Н.Х.: Безусловно, более того, современная музыка зачастую сама приближается к формату инсталляции – понятой как некое пространственное многомерное действо, включающее в себя и исполнителя, и слушателей. Такова, к примеру, фортепианная соната Юрия Красавина «Фаол», которую я этой осенью буду играть на фестивале «Звуковые пути»: в ней мне придется стучать по крышке рояля, беззвучно произносить хармсовские тексты и даже рассыпаться «как жженый сахар».
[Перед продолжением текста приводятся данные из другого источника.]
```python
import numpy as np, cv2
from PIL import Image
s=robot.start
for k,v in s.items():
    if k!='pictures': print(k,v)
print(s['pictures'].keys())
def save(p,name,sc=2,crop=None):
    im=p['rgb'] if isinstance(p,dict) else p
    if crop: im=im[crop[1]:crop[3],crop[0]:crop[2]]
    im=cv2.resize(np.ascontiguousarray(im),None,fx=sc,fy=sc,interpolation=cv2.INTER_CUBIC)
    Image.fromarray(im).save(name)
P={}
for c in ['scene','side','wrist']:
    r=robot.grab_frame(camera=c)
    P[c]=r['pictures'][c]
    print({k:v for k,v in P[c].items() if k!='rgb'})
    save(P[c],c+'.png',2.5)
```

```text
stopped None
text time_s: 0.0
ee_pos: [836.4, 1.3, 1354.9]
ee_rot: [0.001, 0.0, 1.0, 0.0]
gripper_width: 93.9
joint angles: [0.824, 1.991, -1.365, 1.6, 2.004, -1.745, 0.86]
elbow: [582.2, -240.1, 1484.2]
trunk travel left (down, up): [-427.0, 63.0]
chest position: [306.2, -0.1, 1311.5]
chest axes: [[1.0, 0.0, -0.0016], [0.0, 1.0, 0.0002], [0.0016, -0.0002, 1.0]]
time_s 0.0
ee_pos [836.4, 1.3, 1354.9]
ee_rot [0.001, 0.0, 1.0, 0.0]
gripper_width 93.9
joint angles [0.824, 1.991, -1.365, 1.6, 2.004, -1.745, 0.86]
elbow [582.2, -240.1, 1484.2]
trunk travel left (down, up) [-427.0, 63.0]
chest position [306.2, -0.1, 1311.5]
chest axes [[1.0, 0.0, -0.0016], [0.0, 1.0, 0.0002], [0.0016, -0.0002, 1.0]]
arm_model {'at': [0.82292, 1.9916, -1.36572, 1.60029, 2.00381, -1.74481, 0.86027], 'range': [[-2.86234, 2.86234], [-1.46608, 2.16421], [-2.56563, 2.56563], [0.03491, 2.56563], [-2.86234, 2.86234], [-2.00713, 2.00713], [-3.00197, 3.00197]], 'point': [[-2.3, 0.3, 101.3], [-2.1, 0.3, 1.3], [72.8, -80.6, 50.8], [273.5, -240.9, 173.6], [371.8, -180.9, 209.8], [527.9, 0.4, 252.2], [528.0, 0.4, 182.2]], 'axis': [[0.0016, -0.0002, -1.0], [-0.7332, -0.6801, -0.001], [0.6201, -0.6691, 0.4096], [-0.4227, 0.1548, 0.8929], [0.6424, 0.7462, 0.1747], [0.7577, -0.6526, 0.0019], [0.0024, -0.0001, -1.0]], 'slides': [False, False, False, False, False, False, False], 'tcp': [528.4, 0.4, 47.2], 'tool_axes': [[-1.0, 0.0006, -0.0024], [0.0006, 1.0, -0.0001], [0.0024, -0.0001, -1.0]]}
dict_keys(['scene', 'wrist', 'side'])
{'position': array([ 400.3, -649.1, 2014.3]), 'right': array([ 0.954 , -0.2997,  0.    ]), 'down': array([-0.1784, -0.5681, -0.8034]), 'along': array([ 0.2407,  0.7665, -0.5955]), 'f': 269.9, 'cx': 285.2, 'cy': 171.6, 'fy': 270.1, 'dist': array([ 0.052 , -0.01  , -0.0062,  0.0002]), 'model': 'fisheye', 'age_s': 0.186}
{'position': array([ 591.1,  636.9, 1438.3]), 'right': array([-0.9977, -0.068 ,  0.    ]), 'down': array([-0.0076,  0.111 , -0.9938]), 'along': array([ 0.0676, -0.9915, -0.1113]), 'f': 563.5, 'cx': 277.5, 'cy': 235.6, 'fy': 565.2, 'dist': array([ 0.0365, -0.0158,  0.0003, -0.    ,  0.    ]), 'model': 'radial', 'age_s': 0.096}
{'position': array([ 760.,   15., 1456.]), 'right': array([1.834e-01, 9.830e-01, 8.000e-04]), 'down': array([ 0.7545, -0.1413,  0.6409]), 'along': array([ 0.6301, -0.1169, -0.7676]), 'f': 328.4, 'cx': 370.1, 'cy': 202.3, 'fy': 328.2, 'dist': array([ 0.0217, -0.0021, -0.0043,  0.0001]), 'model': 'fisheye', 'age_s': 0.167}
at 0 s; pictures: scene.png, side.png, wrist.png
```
РЖ: И последний вопрос. Многие современные композиторы пишут большие трактаты, в которых объясняют музыку и вообще реальность. С чем Вы связываете эту тягу к большим теоретическим сочинениям, которой не было у старых композиторов, взгляды которых мы узнаём из писем и мемуаров? Это стремление к метанарративу, к возвращению музыке позиции царицы искусств? Или это невольно возникающая оптика, видение бытия?

Н.Х.: Само по себе усложнение музыкального языка повышает требования к реципиенту; и музыка, подобно интеллектуальному роману, все чаще требует подробных объяснений и комментариев. А иногда и идеальных слушателей – тех, которые, подобно «идеальным читателям» Джойса, готовы посвящать свои «труды и дни» разгадыванию интеллектуальных загадок.

Вообще новая музыка стремится к авторефлексии. Крайний – если хотите, вырожденный – случай представляет собой сочинение Виктора Екимовского «Лебединая песня», полностью состоящее из музыковедческого (само-)анализа. Еще более радикальный пример – аннотация к сочинению Александра Чернышкова «Хух». Вот она: «Это довольно неплохая аннотация. Даже, пожалуй, хорошая. Она содержит экскурсы технического характера (впрочем, не слишком детальные) и в элегантных метафорах затрагивает экзистенциальные проблемы. Ей присущи некоторый юмор и легкость, не без претензии на оригинальность. Для полного представления об аннотации желательно – если не обязательно – прослушивание самого произведения, но справедливости ради скажем, что и сами по себе выдержанный стиль описания, гармония формы и содержания, эмоциональная насыщенность аннотации создают вполне самодостаточное впечатление».

Аннотация, описывающая саму себя, а точнее – состоящая исключительно из описания самой себя, а также идея произведения, прослушивание которого требуется для понимания аннотации – не это ли воплощение «рисующих рук» М.К.Эшера?..

Эта гравюра представляется мне главной метафорой современного искусства.